La cultura catalana está en decadencia, o por lo menos éste es el diagnóstico políticamente correcto que estos días circula por la prensa. ¿En decadencia respecto a qué y respecto a cuándo? Las tendencias ciclotímicas del mundo de la cultura tienden a menudo a mitificar pasados cuyos méritos principales son que no los vivimos o que éramos mucho más jóvenes que ahora. Con decadencia o sin decadencia -igual el problema es que estas arcadias culturales no existieron y que nunca se ha afrontado esta realidad-, cualquier esfuerzo para convencer a los poderes públicos de que la cultura es un bien de primera necesidad es positivo, aunque de momento parezca un empeño sísifico. La única forma de conseguirlo es engañarles magnificando la presión de la demanda hasta el punto de que puedan llegar a sospechar que la cultura tiene réditos electorales.De momento, el debate que ha seguido a la publicación de un manifiesto firmado por diversas entidades ha permitido visualizar una cesura generacional en el mundo de la cultura catalana. Mientras la generación de los abajo firmantes sigue pensando en cambiar el mundo a golpe de manifiesto, algunas voces de generaciones posteriores parecen apuntarse al principio de la acción. Primero hacer y después pedir.

Sin embargo, hay razones profundas para el malestar de la cultura. Una constatación de partida es que la demanda es débil y que la oferta se ocupa mucho más de la distribución que de la creación, lo cual es un síntoma inequívoco de debilidad y dependencia cultural. Capacidad creativa y fuerza de la demanda en cultura acostumbran a ir bastante juntas porque son la expresión de un medio cultural vivo, alimentado por un elevado grado de curiosidad que ha sido siempre el motor del conocimiento y de la creación.

Naturalmente, esto nos lleva enseguida al punto nodal: la enseñanza. Entre el estricto cumplimiento de los currículos escolares y el estímulo de la curiosidad del alumno está la diferencia que va de un profesor malo a un profesor bueno, y, por extensión, la diferencia entre un medio social que considera la cultura como una pérdida de tiempo y una sociedad culta. Para conseguir este salto no se dan las mejores condiciones. La obsesión por la competitividad lo contagia todo. Mientras no se descubra que la cultura es útil para competir, jugará con desventaja. Y, en la medida que la competición se iguala a éxito y el éxito se mide por la respuesta del mercado, sólo resultan relevantes aquellos productos culturales -así hay que llamarlos en tanto que se les reduce a mercancías- que conquisten el favor del mercado, con lo cual la innovación y la creatividad quedan enormemente lastradas. La influencia de la lógica de mercado sobre nuestras democracias ha llegado a contaminar su propio espíritu. Por ejemplo, dando a entender que la mayoría es criterio de verdad o de belleza.

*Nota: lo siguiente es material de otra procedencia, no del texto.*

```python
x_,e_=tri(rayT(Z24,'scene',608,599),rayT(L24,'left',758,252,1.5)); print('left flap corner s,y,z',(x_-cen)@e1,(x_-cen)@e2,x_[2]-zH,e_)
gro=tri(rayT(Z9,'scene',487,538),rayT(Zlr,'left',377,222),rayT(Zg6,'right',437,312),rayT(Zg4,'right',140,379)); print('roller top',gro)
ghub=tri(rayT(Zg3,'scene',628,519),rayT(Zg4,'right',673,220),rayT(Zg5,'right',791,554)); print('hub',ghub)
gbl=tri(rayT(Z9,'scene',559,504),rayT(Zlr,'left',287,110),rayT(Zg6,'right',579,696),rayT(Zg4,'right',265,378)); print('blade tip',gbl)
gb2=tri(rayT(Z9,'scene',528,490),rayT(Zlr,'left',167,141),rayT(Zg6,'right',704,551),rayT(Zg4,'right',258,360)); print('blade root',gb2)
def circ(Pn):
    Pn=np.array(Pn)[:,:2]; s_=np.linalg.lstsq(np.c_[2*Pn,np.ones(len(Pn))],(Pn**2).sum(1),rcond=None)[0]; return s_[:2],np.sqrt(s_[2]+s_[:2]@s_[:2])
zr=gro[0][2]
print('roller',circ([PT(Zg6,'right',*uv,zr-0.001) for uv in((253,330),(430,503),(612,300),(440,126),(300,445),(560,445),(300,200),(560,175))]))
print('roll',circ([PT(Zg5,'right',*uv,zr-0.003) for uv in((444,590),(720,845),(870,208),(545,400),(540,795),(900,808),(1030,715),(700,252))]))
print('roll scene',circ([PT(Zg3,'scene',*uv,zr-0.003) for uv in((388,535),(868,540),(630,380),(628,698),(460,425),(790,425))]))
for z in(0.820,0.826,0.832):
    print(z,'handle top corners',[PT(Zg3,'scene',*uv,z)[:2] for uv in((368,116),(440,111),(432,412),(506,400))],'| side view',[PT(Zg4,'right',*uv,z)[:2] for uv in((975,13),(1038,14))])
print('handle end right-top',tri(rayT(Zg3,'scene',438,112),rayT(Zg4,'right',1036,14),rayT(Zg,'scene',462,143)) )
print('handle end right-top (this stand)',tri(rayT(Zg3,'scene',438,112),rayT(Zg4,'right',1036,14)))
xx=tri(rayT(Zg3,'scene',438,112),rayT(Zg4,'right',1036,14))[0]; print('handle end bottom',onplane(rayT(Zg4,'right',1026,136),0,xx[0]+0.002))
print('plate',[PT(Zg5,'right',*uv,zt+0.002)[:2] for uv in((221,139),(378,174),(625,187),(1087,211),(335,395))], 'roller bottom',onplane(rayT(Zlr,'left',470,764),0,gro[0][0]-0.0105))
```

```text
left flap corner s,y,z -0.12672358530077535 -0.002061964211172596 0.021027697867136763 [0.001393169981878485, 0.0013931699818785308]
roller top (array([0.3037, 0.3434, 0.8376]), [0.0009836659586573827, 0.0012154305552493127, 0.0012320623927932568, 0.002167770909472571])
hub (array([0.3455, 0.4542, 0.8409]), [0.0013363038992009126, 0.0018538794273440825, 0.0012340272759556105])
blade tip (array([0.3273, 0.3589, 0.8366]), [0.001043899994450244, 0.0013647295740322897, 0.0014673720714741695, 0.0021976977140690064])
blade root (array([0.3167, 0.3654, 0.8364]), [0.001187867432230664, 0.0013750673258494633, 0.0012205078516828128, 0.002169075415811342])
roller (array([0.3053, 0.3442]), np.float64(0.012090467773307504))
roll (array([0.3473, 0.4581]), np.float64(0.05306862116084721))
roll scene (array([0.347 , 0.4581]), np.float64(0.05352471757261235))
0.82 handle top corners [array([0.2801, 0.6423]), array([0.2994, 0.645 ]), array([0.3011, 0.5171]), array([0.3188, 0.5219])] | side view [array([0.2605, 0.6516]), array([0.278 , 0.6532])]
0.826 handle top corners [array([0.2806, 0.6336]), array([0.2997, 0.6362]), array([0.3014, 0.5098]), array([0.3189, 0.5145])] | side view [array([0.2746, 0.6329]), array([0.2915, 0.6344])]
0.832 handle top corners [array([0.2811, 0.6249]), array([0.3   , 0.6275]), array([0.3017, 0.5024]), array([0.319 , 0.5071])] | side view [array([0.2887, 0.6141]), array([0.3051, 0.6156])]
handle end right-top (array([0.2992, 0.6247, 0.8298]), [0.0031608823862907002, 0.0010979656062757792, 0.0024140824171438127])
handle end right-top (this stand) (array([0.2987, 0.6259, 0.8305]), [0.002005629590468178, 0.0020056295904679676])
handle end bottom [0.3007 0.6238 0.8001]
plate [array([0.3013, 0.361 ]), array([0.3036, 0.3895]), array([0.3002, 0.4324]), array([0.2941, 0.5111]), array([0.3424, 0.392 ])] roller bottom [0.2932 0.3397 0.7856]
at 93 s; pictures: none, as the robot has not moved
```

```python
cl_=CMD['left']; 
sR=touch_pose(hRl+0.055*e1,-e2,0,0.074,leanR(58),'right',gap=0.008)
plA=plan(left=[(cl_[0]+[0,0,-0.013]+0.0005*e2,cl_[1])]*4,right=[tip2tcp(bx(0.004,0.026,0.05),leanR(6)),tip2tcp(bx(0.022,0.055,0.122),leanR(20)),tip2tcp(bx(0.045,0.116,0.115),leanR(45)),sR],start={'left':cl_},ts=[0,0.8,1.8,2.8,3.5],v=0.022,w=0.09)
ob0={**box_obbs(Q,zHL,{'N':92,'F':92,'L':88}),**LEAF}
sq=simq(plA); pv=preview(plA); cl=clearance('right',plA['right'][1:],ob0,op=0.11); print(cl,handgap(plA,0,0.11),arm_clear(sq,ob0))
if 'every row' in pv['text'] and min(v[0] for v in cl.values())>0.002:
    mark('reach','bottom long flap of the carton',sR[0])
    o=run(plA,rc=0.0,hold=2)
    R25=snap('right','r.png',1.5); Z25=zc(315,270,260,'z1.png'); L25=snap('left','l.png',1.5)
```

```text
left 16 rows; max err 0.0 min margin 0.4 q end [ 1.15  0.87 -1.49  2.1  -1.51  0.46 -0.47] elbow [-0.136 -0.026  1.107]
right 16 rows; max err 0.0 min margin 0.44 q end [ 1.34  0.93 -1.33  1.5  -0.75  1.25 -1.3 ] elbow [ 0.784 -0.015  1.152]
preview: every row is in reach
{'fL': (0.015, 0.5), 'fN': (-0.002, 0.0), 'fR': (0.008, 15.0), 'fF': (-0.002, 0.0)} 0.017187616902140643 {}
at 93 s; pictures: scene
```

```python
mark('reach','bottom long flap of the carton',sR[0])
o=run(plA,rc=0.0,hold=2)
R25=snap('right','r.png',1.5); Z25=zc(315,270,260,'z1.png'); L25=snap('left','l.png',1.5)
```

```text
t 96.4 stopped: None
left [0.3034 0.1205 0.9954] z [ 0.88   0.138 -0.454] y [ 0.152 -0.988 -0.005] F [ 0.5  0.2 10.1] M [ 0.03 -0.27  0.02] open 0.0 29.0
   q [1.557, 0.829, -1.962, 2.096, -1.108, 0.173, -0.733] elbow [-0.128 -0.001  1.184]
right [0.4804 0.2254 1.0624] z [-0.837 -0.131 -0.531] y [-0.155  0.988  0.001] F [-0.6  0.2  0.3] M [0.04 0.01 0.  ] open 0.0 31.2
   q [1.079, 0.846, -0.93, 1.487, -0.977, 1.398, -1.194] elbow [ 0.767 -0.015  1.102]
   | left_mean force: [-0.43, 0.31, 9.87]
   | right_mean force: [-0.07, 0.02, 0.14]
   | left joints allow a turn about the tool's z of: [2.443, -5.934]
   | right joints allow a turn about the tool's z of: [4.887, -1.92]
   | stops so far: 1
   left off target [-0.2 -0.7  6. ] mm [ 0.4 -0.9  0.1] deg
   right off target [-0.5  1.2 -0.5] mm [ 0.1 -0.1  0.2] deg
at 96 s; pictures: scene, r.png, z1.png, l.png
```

En la cultura catalana se dan además dos especificidades que vienen a aumentar su malestar. La primera, la utilización política de la cultura como signo partidista de identidad nacional, lo cual restringe el campo, rebaja el nivel de exigencia y genera confusión entre lengua y cultura. La necesidad que tiene una cultura pequeña de llenarse de contenido hace que la cantidad resulte más importante que la calidad. Puesto que escribe o canta en catalán, que Dios le dé gloria: queda ya incorporado a la foto de familia, que se alarga tanto como se adelgaza en contenido. Y en un país que tiende a la endogamia, la obsesión político-partidista se convierte en una reducción de las experiencias, de los temas y de las preocupaciones; es decir, en una limitación de la curiosidad.

Puesto que todo se calcula en dinero, el espanto ha llegado cuando se ha visto que Madrid ganaba la batalla de las industrias culturales. Sin duda, es muy importante para la cultura el desarrollo de sus industrias. La confusión entre política lingüística y cultura (el error crucial de los gobiernos nacionalistas) ha hecho que durante largo tiempo no se atendiera debidamente este frente. Pero, como ocurre a menudo, por reacción se ha ido desarrollando un discurso que podría inducir a creer que no hay otro horizonte cultural que el industrial. En un mundo dominado socialmente por el campo audiovisual, este ingenuo y tardío descubrimiento de la importancia de las industrias culturales puede acabar de cercenar el único terreno realmente abonado para que fructifique la creación cultural: la cultura humanística. Sin una cultura humanística fuerte -en la escuela y en la vida de relación-, la creación se moverá siempre en los territorios de lo débil, de lo que no tiene aristas, del pastel para todos los gustos, y la cultura televisiva de las cifras de audiencia será el criterio determinante.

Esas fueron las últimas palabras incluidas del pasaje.